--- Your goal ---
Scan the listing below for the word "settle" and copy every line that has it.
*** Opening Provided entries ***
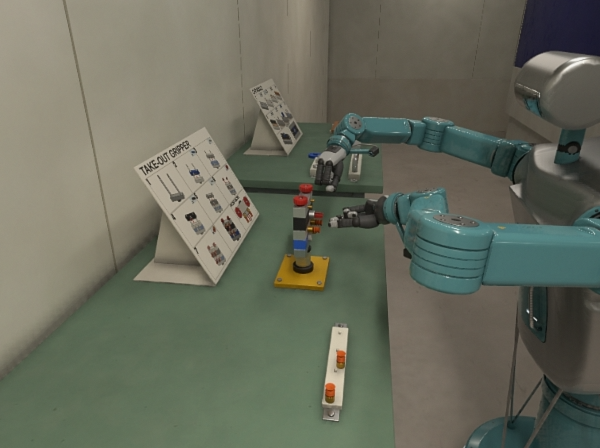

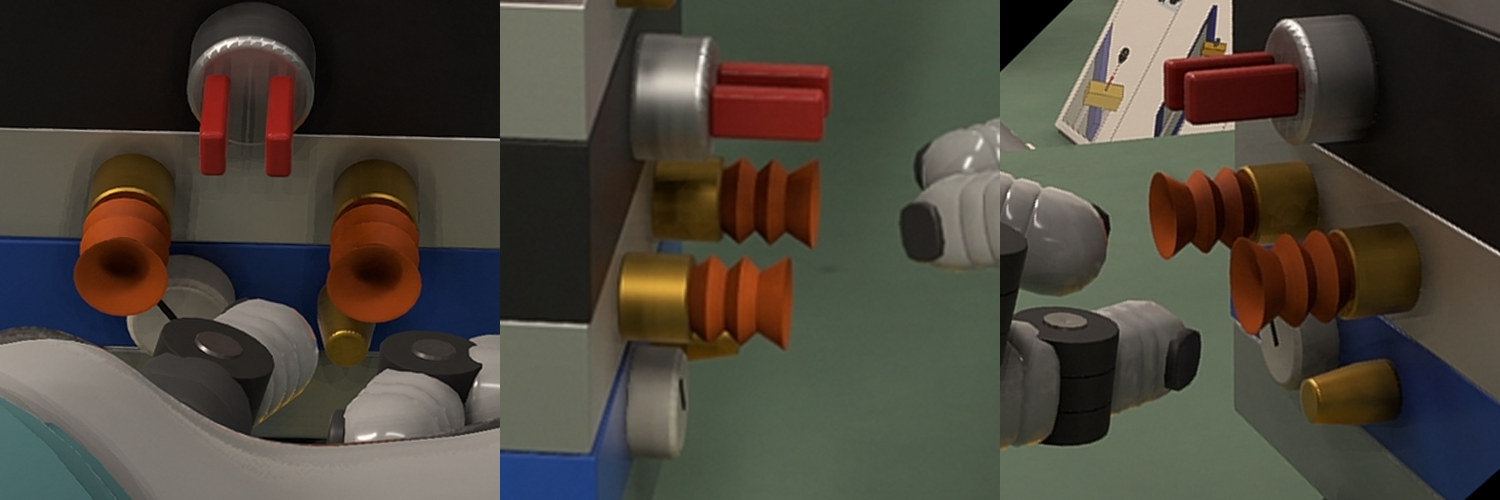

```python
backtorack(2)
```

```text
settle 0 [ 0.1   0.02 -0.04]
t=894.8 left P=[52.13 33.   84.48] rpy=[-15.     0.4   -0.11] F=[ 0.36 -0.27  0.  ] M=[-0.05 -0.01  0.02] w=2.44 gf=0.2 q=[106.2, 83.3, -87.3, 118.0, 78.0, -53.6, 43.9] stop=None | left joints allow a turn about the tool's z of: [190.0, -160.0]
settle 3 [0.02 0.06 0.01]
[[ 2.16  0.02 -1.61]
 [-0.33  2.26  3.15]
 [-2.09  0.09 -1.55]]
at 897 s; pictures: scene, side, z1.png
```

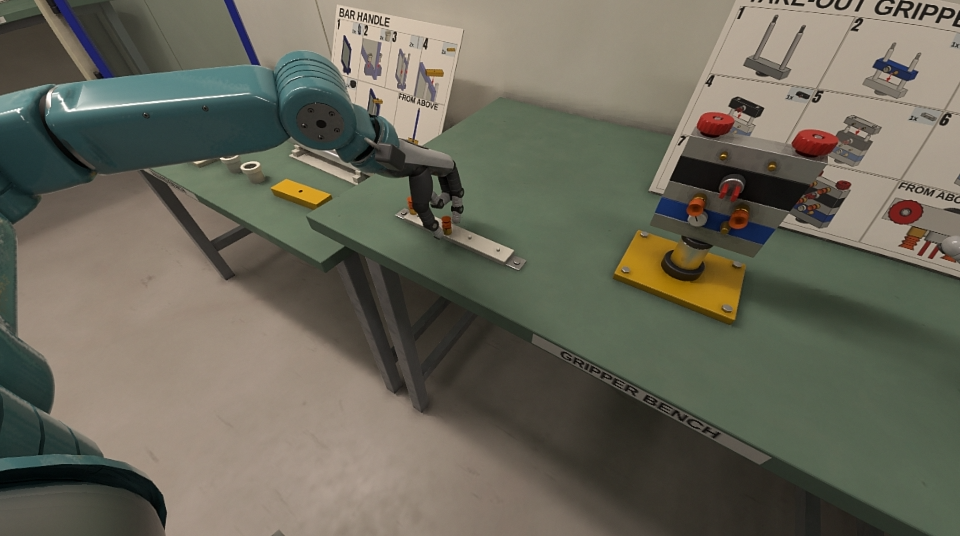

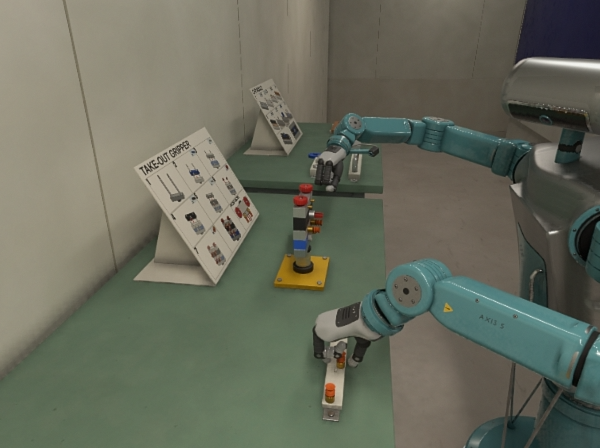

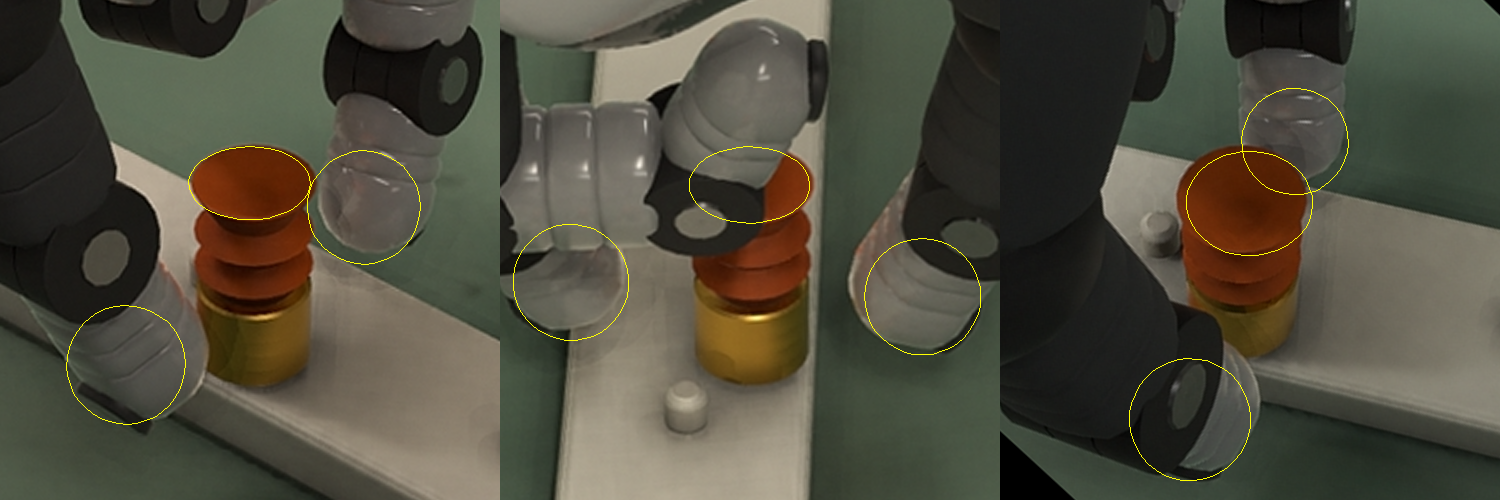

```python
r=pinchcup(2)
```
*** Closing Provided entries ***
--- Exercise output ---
settle 0 [ 0.1   0.02 -0.04]
settle 3 [0.02 0.06 0.01]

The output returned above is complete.